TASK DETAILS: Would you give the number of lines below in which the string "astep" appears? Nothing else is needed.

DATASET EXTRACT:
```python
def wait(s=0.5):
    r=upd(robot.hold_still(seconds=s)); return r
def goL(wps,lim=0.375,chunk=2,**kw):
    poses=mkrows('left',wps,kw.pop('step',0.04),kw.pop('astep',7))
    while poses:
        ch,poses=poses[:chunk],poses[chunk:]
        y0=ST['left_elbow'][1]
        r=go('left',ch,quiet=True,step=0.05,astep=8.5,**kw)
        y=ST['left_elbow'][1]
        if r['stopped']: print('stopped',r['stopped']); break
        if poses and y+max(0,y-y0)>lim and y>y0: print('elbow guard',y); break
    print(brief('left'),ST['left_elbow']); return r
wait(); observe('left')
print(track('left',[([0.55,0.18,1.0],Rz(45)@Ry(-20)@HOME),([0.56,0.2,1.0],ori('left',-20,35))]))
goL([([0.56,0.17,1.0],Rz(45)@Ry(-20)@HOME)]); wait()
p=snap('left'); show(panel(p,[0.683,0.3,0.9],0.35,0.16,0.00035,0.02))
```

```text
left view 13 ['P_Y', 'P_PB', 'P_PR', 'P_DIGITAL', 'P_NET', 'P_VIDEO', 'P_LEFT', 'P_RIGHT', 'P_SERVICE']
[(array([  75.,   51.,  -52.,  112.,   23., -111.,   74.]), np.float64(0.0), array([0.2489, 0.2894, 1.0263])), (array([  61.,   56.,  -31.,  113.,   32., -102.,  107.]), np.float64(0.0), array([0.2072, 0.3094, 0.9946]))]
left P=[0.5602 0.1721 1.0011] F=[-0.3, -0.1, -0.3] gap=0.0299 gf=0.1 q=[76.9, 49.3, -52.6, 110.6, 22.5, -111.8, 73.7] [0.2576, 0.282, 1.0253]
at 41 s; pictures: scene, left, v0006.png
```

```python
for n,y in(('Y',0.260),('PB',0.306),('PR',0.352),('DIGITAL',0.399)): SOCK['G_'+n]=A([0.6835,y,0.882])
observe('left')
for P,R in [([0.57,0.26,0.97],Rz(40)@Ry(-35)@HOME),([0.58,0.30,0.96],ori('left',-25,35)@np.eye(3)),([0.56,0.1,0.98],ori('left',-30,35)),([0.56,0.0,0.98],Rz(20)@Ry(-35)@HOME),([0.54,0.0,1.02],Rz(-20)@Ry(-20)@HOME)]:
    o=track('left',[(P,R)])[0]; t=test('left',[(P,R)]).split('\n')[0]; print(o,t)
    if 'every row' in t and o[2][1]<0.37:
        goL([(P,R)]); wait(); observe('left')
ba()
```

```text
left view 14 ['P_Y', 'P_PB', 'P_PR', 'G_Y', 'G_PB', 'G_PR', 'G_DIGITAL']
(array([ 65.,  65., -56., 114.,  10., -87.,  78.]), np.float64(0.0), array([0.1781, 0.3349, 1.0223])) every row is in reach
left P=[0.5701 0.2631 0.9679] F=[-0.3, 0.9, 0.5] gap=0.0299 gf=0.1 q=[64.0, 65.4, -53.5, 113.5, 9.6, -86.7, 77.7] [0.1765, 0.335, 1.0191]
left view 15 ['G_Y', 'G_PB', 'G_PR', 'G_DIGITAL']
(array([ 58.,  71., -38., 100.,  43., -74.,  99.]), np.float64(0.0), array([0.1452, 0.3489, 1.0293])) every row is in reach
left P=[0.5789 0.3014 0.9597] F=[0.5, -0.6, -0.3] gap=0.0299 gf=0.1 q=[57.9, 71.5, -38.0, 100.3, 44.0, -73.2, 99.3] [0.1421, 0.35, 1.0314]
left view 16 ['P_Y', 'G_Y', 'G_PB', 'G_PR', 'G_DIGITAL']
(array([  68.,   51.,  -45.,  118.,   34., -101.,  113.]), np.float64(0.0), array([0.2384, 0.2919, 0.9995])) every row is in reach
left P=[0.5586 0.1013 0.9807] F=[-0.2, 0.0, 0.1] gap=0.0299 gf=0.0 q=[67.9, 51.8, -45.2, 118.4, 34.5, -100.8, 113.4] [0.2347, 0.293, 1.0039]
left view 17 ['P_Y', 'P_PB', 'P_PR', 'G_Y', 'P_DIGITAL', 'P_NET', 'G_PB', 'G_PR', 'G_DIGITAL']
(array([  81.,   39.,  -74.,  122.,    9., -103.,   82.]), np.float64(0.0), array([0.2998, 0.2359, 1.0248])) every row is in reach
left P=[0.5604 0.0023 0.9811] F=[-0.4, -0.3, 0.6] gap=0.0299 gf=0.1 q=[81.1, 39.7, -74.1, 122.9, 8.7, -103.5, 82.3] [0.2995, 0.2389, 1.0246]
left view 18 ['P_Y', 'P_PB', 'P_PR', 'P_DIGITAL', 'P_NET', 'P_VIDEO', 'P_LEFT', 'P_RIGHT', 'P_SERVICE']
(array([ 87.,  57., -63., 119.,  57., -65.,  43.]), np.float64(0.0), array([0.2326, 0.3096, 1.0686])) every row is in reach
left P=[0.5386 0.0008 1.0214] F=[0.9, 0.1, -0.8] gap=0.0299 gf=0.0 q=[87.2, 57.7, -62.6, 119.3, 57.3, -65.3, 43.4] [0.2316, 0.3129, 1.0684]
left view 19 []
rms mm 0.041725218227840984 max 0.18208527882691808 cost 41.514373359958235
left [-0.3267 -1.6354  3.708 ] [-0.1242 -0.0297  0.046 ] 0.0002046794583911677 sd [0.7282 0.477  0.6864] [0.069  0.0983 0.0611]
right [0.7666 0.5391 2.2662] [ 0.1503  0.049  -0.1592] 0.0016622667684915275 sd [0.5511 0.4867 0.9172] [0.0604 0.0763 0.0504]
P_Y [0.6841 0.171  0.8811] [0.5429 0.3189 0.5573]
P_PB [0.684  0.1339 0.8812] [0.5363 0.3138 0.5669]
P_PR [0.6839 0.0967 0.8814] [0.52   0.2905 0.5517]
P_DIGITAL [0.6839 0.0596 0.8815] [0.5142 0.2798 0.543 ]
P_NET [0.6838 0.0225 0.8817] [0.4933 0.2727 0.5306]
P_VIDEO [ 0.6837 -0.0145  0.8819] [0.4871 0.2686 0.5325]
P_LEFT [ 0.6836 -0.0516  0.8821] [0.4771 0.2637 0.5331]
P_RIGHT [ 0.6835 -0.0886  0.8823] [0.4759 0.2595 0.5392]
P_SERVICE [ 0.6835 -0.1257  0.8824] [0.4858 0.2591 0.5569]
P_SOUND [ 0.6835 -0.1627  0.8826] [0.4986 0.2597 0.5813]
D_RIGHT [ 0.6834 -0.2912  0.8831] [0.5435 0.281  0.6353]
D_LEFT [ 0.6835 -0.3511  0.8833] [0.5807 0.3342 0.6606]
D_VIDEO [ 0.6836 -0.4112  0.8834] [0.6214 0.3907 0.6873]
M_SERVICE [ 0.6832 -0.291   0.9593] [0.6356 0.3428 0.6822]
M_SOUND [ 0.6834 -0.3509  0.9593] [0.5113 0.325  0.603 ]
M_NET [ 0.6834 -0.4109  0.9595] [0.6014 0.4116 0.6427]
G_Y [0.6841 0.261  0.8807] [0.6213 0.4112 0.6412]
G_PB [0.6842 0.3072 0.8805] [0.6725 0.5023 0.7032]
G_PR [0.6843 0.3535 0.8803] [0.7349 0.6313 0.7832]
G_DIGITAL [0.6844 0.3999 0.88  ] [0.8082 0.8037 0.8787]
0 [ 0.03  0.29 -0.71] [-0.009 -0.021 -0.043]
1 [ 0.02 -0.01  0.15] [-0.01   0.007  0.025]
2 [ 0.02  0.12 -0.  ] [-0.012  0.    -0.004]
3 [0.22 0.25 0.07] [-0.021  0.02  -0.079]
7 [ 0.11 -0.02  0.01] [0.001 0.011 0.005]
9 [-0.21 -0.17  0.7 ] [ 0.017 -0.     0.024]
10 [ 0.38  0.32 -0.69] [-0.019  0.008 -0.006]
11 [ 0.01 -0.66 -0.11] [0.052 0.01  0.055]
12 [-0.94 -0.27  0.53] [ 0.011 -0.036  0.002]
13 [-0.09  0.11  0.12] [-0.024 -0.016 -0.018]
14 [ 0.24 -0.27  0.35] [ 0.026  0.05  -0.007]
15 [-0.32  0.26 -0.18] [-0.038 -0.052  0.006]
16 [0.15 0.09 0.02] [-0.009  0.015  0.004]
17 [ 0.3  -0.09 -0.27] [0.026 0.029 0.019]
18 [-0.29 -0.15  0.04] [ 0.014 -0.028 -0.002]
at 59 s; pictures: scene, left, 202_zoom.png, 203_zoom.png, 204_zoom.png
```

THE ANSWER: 2